K, do you have a history of self sabotage? Am asking, because I sure do. You said something about getting anxious when things start to go well and also something about wanting to push him away or start something. That's why I am asking this.
My old habit of self sabotage..came from low self esteem and insecurity and feelings of worthlessness. I didn't feel I deserved anything good or worthwhile in my life and so messed things up for myself all the time. I did this through my drinking, am recovering alcoholic, and through other behaviors. I have been wrestling with this of late, although sober now, feeling like things aren't good enough, wanting more, wanting to fix the sitch completely...and have all perfect now! So, what to do? Stop, breathe, and relax. Look at all the progress that has been made to date. Focus on good things in R...remember how bad it was...and then realize how much better it has gotten...focus on progress not perfection...

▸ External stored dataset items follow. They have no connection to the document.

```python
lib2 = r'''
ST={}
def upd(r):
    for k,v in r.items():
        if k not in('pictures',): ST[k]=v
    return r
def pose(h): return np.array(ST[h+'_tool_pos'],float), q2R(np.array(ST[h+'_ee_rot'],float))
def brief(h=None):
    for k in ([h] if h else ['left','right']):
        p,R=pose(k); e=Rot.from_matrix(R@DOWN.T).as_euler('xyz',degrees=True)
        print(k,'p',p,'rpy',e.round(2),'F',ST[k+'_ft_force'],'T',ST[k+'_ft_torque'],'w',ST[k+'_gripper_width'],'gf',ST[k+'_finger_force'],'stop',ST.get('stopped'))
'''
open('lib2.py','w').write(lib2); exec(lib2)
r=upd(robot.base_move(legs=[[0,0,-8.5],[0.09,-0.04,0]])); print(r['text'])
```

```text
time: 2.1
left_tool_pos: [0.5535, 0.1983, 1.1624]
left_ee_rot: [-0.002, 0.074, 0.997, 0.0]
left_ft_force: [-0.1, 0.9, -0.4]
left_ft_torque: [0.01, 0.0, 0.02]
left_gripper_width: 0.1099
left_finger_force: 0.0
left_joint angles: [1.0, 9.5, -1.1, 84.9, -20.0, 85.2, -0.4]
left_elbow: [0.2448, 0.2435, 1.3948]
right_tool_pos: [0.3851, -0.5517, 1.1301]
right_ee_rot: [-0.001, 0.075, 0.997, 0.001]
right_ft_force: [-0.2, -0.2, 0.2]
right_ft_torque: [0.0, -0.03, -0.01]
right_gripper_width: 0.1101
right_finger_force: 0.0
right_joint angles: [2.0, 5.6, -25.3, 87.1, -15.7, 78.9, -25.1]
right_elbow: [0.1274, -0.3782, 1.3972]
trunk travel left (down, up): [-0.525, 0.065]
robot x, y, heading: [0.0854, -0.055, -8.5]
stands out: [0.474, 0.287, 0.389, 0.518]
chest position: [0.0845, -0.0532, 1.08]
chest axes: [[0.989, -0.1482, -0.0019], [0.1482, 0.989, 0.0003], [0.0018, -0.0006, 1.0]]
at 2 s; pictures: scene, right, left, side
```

You did a great job on lists! Print those out and read them to yourself whenever you start to feel down. You are a wonderful, worthwhile, amazing woman...don't forget it! And you deserve to be happy...so remember, happiness comes from within. When you love yourself, then you have enough love to love others....and you don't need love from them. So, when you get it ...it's all gravy...extra bonus material....and it sounds to me like you've been getting in some loving with your H as of late, too...wooohooo....that always helps.